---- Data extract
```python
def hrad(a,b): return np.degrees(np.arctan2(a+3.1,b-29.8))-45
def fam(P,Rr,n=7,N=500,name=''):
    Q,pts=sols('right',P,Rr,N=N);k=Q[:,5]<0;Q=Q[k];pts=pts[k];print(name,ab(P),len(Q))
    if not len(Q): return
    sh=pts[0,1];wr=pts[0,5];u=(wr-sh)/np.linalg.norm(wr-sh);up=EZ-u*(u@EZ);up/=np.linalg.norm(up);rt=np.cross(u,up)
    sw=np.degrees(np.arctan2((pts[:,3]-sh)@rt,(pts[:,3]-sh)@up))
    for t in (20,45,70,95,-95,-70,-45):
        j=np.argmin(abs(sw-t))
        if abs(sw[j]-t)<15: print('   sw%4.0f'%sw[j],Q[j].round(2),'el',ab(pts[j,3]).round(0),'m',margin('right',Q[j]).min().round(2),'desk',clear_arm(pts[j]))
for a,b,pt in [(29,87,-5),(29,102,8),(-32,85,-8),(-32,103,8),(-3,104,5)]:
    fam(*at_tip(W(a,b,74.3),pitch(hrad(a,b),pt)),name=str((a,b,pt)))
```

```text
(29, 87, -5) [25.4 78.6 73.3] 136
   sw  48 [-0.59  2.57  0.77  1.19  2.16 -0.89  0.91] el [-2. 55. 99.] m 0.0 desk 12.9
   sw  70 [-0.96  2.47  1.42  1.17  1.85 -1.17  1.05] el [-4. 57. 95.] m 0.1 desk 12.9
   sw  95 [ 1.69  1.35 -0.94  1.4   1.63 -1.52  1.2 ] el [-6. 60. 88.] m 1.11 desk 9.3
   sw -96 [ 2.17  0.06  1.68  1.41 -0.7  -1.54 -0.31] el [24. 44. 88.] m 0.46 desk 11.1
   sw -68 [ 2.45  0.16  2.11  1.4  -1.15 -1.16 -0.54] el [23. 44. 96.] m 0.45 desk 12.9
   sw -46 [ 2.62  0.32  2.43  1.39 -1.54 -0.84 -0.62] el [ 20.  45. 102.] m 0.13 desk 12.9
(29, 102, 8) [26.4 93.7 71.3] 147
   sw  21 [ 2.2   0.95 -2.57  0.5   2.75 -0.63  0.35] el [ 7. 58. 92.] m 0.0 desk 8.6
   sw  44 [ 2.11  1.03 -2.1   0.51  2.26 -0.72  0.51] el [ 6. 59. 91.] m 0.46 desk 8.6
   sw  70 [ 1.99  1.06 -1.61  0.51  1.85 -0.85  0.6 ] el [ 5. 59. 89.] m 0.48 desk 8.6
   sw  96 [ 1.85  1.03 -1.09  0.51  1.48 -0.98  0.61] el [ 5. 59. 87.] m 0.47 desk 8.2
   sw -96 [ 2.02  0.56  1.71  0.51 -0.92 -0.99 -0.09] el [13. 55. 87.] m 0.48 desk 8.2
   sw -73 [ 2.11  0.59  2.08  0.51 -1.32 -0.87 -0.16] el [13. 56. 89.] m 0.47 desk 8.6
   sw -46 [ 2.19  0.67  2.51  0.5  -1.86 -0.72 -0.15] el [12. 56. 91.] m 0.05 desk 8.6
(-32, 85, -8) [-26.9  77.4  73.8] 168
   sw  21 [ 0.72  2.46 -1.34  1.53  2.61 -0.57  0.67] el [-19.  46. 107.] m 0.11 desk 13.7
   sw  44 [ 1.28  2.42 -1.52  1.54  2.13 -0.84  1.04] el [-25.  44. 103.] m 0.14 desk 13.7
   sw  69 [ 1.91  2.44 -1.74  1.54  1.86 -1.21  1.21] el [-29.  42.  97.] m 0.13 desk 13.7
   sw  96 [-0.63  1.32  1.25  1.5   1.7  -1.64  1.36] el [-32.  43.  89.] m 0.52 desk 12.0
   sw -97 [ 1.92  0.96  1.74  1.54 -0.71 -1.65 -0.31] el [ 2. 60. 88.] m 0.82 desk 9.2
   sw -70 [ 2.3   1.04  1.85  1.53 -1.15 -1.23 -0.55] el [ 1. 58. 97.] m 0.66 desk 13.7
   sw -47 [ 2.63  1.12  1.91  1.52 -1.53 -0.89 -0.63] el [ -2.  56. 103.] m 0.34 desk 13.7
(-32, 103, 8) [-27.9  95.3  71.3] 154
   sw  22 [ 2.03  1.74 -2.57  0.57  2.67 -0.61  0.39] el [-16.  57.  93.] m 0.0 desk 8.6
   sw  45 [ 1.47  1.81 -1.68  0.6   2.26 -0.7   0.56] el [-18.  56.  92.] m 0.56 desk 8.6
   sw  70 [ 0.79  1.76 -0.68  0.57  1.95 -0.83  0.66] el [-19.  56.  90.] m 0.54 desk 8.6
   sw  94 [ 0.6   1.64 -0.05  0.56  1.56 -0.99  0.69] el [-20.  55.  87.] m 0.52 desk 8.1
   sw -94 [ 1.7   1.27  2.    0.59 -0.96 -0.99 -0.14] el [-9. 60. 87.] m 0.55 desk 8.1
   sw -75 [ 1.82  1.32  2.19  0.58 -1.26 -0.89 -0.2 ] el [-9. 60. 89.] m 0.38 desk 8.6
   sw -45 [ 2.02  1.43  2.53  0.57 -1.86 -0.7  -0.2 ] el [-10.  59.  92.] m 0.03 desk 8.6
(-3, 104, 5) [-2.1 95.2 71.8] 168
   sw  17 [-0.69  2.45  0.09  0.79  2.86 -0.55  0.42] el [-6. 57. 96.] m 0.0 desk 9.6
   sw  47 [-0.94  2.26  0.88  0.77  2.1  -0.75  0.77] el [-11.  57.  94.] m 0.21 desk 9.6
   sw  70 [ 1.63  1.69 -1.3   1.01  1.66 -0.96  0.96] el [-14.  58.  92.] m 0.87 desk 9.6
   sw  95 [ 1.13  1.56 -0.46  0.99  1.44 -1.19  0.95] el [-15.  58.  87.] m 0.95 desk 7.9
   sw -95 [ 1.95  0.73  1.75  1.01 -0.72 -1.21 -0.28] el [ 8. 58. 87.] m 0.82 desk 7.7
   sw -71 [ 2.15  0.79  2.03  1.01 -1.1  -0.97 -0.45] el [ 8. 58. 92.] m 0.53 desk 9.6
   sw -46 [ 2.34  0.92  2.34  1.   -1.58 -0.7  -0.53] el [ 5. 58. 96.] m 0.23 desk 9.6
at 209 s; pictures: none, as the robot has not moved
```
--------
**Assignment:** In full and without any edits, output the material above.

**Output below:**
```python
def hrad(a,b): return np.degrees(np.arctan2(a+3.1,b-29.8))-45
def fam(P,Rr,n=7,N=500,name=''):
    Q,pts=sols('right',P,Rr,N=N);k=Q[:,5]<0;Q=Q[k];pts=pts[k];print(name,ab(P),len(Q))
    if not len(Q): return
    sh=pts[0,1];wr=pts[0,5];u=(wr-sh)/np.linalg.norm(wr-sh);up=EZ-u*(u@EZ);up/=np.linalg.norm(up);rt=np.cross(u,up)
    sw=np.degrees(np.arctan2((pts[:,3]-sh)@rt,(pts[:,3]-sh)@up))
    for t in (20,45,70,95,-95,-70,-45):
        j=np.argmin(abs(sw-t))
        if abs(sw[j]-t)<15: print('   sw%4.0f'%sw[j],Q[j].round(2),'el',ab(pts[j,3]).round(0),'m',margin('right',Q[j]).min().round(2),'desk',clear_arm(pts[j]))
for a,b,pt in [(29,87,-5),(29,102,8),(-32,85,-8),(-32,103,8),(-3,104,5)]:
    fam(*at_tip(W(a,b,74.3),pitch(hrad(a,b),pt)),name=str((a,b,pt)))
```

```text
(29, 87, -5) [25.4 78.6 73.3] 136
   sw  48 [-0.59  2.57  0.77  1.19  2.16 -0.89  0.91] el [-2. 55. 99.] m 0.0 desk 12.9
   sw  70 [-0.96  2.47  1.42  1.17  1.85 -1.17  1.05] el [-4. 57. 95.] m 0.1 desk 12.9
   sw  95 [ 1.69  1.35 -0.94  1.4   1.63 -1.52  1.2 ] el [-6. 60. 88.] m 1.11 desk 9.3
   sw -96 [ 2.17  0.06  1.68  1.41 -0.7  -1.54 -0.31] el [24. 44. 88.] m 0.46 desk 11.1
   sw -68 [ 2.45  0.16  2.11  1.4  -1.15 -1.16 -0.54] el [23. 44. 96.] m 0.45 desk 12.9
   sw -46 [ 2.62  0.32  2.43  1.39 -1.54 -0.84 -0.62] el [ 20.  45. 102.] m 0.13 desk 12.9
(29, 102, 8) [26.4 93.7 71.3] 147
   sw  21 [ 2.2   0.95 -2.57  0.5   2.75 -0.63  0.35] el [ 7. 58. 92.] m 0.0 desk 8.6
   sw  44 [ 2.11  1.03 -2.1   0.51  2.26 -0.72  0.51] el [ 6. 59. 91.] m 0.46 desk 8.6
   sw  70 [ 1.99  1.06 -1.61  0.51  1.85 -0.85  0.6 ] el [ 5. 59. 89.] m 0.48 desk 8.6
   sw  96 [ 1.85  1.03 -1.09  0.51  1.48 -0.98  0.61] el [ 5. 59. 87.] m 0.47 desk 8.2
   sw -96 [ 2.02  0.56  1.71  0.51 -0.92 -0.99 -0.09] el [13. 55. 87.] m 0.48 desk 8.2
   sw -73 [ 2.11  0.59  2.08  0.51 -1.32 -0.87 -0.16] el [13. 56. 89.] m 0.47 desk 8.6
   sw -46 [ 2.19  0.67  2.51  0.5  -1.86 -0.72 -0.15] el [12. 56. 91.] m 0.05 desk 8.6
(-32, 85, -8) [-26.9  77.4  73.8] 168
   sw  21 [ 0.72  2.46 -1.34  1.53  2.61 -0.57  0.67] el [-19.  46. 107.] m 0.11 desk 13.7
   sw  44 [ 1.28  2.42 -1.52  1.54  2.13 -0.84  1.04] el [-25.  44. 103.] m 0.14 desk 13.7
   sw  69 [ 1.91  2.44 -1.74  1.54  1.86 -1.21  1.21] el [-29.  42.  97.] m 0.13 desk 13.7
   sw  96 [-0.63  1.32  1.25  1.5   1.7  -1.64  1.36] el [-32.  43.  89.] m 0.52 desk 12.0
   sw -97 [ 1.92  0.96  1.74  1.54 -0.71 -1.65 -0.31] el [ 2. 60. 88.] m 0.82 desk 9.2
   sw -70 [ 2.3   1.04  1.85  1.53 -1.15 -1.23 -0.55] el [ 1. 58. 97.] m 0.66 desk 13.7
   sw -47 [ 2.63  1.12  1.91  1.52 -1.53 -0.89 -0.63] el [ -2.  56. 103.] m 0.34 desk 13.7
(-32, 103, 8) [-27.9  95.3  71.3] 154
   sw  22 [ 2.03  1.74 -2.57  0.57  2.67 -0.61  0.39] el [-16.  57.  93.] m 0.0 desk 8.6
   sw  45 [ 1.47  1.81 -1.68  0.6   2.26 -0.7   0.56] el [-18.  56.  92.] m 0.56 desk 8.6
   sw  70 [ 0.79  1.76 -0.68  0.57  1.95 -0.83  0.66] el [-19.  56.  90.] m 0.54 desk 8.6
   sw  94 [ 0.6   1.64 -0.05  0.56  1.56 -0.99  0.69] el [-20.  55.  87.] m 0.52 desk 8.1
   sw -94 [ 1.7   1.27  2.    0.59 -0.96 -0.99 -0.14] el [-9. 60. 87.] m 0.55 desk 8.1
   sw -75 [ 1.82  1.32  2.19  0.58 -1.26 -0.89 -0.2 ] el [-9. 60. 89.] m 0.38 desk 8.6
   sw -45 [ 2.02  1.43  2.53  0.57 -1.86 -0.7  -0.2 ] el [-10.  59.  92.] m 0.03 desk 8.6
(-3, 104, 5) [-2.1 95.2 71.8] 168
   sw  17 [-0.69  2.45  0.09  0.79  2.86 -0.55  0.42] el [-6. 57. 96.] m 0.0 desk 9.6
   sw  47 [-0.94  2.26  0.88  0.77  2.1  -0.75  0.77] el [-11.  57.  94.] m 0.21 desk 9.6
   sw  70 [ 1.63  1.69 -1.3   1.01  1.66 -0.96  0.96] el [-14.  58.  92.] m 0.87 desk 9.6
   sw  95 [ 1.13  1.56 -0.46  0.99  1.44 -1.19  0.95] el [-15.  58.  87.] m 0.95 desk 7.9
   sw -95 [ 1.95  0.73  1.75  1.01 -0.72 -1.21 -0.28] el [ 8. 58. 87.] m 0.82 desk 7.7
   sw -71 [ 2.15  0.79  2.03  1.01 -1.1  -0.97 -0.45] el [ 8. 58. 92.] m 0.53 desk 9.6
   sw -46 [ 2.34  0.92  2.34  1.   -1.58 -0.7  -0.53] el [ 5. 58. 96.] m 0.23 desk 9.6
at 209 s; pictures: none, as the robot has not moved
```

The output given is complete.